As transcribed by Mike Barker

Key Points: In editing, how can you use the M.I.C.E. Quotient to diagnose and solve problems? Identify weak points and story bloat. If the ending is flopping. look at the questions you set up and the kinds of conflicts in the middle, and see if the ending matches. What conflicts dominate the middle? Are they trying to escape? It’s a milieu. Are they answering questions? It’s an inquiry. Is the bulk of the middle spent being unhappy with themselves? You’ve got a character thread. Are they trying to change or restore the status quo? It’s an event story. Then look at the kinds of barriers that the character is encountering. Are things preventing them from leaving? Are things blocking their attempts to answer questions? Are they just getting more and more unhappy? Are things just going wrong? Then decide whether to pull the thread out or strengthen it.
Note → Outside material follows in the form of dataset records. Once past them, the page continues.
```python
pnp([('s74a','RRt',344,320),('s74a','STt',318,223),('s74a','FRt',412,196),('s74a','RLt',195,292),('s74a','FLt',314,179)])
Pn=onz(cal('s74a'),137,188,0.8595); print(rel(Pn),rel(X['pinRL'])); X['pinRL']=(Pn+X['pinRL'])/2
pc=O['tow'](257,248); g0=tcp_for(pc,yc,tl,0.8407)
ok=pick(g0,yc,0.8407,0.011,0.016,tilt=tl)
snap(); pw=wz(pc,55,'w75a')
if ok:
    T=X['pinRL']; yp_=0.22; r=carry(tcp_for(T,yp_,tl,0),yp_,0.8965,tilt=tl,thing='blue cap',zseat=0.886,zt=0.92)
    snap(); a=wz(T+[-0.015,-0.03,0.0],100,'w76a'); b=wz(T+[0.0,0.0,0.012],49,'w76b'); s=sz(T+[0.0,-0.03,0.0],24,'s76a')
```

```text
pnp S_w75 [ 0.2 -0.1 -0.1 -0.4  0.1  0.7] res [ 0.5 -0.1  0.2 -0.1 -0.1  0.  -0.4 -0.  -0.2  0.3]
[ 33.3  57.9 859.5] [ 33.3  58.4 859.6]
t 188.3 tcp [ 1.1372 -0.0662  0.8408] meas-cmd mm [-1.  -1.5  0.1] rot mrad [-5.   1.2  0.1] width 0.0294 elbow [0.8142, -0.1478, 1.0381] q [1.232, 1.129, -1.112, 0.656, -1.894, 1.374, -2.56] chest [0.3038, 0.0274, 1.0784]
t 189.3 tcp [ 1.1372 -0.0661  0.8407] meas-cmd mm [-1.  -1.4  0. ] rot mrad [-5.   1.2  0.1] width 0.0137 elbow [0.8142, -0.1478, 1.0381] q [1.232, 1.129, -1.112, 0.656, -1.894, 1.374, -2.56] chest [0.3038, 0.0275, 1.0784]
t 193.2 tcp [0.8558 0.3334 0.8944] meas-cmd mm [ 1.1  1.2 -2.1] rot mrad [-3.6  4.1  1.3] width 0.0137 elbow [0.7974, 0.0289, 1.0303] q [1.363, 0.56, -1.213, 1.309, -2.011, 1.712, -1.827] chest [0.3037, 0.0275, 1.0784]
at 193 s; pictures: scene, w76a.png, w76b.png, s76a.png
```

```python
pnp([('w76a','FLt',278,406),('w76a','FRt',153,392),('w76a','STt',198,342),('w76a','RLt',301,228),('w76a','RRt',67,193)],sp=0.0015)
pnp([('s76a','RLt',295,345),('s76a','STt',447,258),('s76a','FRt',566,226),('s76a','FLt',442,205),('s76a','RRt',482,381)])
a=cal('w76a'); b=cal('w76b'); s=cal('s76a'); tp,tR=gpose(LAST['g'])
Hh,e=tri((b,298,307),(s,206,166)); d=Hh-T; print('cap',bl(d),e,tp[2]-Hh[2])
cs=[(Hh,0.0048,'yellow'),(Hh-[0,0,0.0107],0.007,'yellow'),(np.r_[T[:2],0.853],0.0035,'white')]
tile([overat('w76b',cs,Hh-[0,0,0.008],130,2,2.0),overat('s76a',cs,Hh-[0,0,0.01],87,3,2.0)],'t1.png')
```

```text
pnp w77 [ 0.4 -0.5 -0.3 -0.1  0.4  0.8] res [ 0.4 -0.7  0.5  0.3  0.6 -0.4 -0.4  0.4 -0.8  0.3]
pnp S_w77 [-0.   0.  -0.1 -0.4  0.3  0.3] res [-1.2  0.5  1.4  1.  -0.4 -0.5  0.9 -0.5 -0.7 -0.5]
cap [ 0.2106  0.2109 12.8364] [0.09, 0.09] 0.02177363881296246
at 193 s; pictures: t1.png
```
You can also use these questions to shape your outline. You can use the M.I.C.E. Quotient elements to look at the overall structure, and on a scene-by-scene basis.

[Season 16, Episode 42]

[Dan] This is Writing Excuses, After the Fact.

[C.L.] 15 minutes long.

[Charlotte] Because you’re in a hurry.

[Mary Robinette] And we’re not that smart.

[Dan] I’m Dan.

[C.L.] I’m C.L.

[Charlotte] I’m Charlotte.

[Mary Robinette] And I’m Mary Robinette.

[Dan] We’re going to now take everything we’ve learned over the last seven weeks, and we’re going to use it as a diagnostic tool. When we get to the editing phase, how can the M.I.C.E. Quotient help us to solve problems in our work?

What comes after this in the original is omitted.